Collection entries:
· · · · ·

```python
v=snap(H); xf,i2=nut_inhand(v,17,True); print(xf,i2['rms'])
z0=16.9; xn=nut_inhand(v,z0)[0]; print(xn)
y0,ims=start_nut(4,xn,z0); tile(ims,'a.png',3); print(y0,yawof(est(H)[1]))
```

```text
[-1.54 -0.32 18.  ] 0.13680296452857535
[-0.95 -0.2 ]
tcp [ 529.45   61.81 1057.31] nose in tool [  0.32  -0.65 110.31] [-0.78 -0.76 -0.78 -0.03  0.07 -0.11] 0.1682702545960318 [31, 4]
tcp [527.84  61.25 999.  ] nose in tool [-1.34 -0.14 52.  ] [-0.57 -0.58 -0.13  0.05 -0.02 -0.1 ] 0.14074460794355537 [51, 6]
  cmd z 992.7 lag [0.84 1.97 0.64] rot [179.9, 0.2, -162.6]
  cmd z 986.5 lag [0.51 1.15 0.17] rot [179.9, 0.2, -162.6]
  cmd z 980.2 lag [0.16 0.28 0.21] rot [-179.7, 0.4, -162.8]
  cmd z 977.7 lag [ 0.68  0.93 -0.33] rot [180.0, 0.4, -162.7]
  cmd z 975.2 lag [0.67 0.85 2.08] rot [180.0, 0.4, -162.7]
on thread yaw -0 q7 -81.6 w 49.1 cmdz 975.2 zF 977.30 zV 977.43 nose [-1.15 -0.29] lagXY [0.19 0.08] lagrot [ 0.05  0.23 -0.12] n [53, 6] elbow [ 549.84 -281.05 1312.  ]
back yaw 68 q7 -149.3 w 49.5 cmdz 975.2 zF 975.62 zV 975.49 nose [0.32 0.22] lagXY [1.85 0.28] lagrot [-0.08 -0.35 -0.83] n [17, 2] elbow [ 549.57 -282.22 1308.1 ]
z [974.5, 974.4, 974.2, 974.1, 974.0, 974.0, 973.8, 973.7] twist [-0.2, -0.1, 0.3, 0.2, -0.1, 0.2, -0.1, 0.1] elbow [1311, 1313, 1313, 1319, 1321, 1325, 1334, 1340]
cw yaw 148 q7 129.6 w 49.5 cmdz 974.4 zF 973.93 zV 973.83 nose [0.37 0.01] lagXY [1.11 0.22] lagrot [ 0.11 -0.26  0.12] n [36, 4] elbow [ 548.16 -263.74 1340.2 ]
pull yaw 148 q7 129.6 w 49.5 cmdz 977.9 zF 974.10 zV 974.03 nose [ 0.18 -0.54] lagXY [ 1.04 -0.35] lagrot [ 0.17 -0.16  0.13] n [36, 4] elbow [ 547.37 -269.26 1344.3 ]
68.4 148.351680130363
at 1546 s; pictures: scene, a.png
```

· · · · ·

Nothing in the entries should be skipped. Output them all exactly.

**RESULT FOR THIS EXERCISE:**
```python
v=snap(H); xf,i2=nut_inhand(v,17,True); print(xf,i2['rms'])
z0=16.9; xn=nut_inhand(v,z0)[0]; print(xn)
y0,ims=start_nut(4,xn,z0); tile(ims,'a.png',3); print(y0,yawof(est(H)[1]))
```

```text
[-1.54 -0.32 18.  ] 0.13680296452857535
[-0.95 -0.2 ]
tcp [ 529.45   61.81 1057.31] nose in tool [  0.32  -0.65 110.31] [-0.78 -0.76 -0.78 -0.03  0.07 -0.11] 0.1682702545960318 [31, 4]
tcp [527.84  61.25 999.  ] nose in tool [-1.34 -0.14 52.  ] [-0.57 -0.58 -0.13  0.05 -0.02 -0.1 ] 0.14074460794355537 [51, 6]
  cmd z 992.7 lag [0.84 1.97 0.64] rot [179.9, 0.2, -162.6]
  cmd z 986.5 lag [0.51 1.15 0.17] rot [179.9, 0.2, -162.6]
  cmd z 980.2 lag [0.16 0.28 0.21] rot [-179.7, 0.4, -162.8]
  cmd z 977.7 lag [ 0.68  0.93 -0.33] rot [180.0, 0.4, -162.7]
  cmd z 975.2 lag [0.67 0.85 2.08] rot [180.0, 0.4, -162.7]
on thread yaw -0 q7 -81.6 w 49.1 cmdz 975.2 zF 977.30 zV 977.43 nose [-1.15 -0.29] lagXY [0.19 0.08] lagrot [ 0.05  0.23 -0.12] n [53, 6] elbow [ 549.84 -281.05 1312.  ]
back yaw 68 q7 -149.3 w 49.5 cmdz 975.2 zF 975.62 zV 975.49 nose [0.32 0.22] lagXY [1.85 0.28] lagrot [-0.08 -0.35 -0.83] n [17, 2] elbow [ 549.57 -282.22 1308.1 ]
z [974.5, 974.4, 974.2, 974.1, 974.0, 974.0, 973.8, 973.7] twist [-0.2, -0.1, 0.3, 0.2, -0.1, 0.2, -0.1, 0.1] elbow [1311, 1313, 1313, 1319, 1321, 1325, 1334, 1340]
cw yaw 148 q7 129.6 w 49.5 cmdz 974.4 zF 973.93 zV 973.83 nose [0.37 0.01] lagXY [1.11 0.22] lagrot [ 0.11 -0.26  0.12] n [36, 4] elbow [ 548.16 -263.74 1340.2 ]
pull yaw 148 q7 129.6 w 49.5 cmdz 977.9 zF 974.10 zV 974.03 nose [ 0.18 -0.54] lagXY [ 1.04 -0.35] lagrot [ 0.17 -0.16  0.13] n [36, 4] elbow [ 547.37 -269.26 1344.3 ]
68.4 148.351680130363
at 1546 s; pictures: scene, a.png
```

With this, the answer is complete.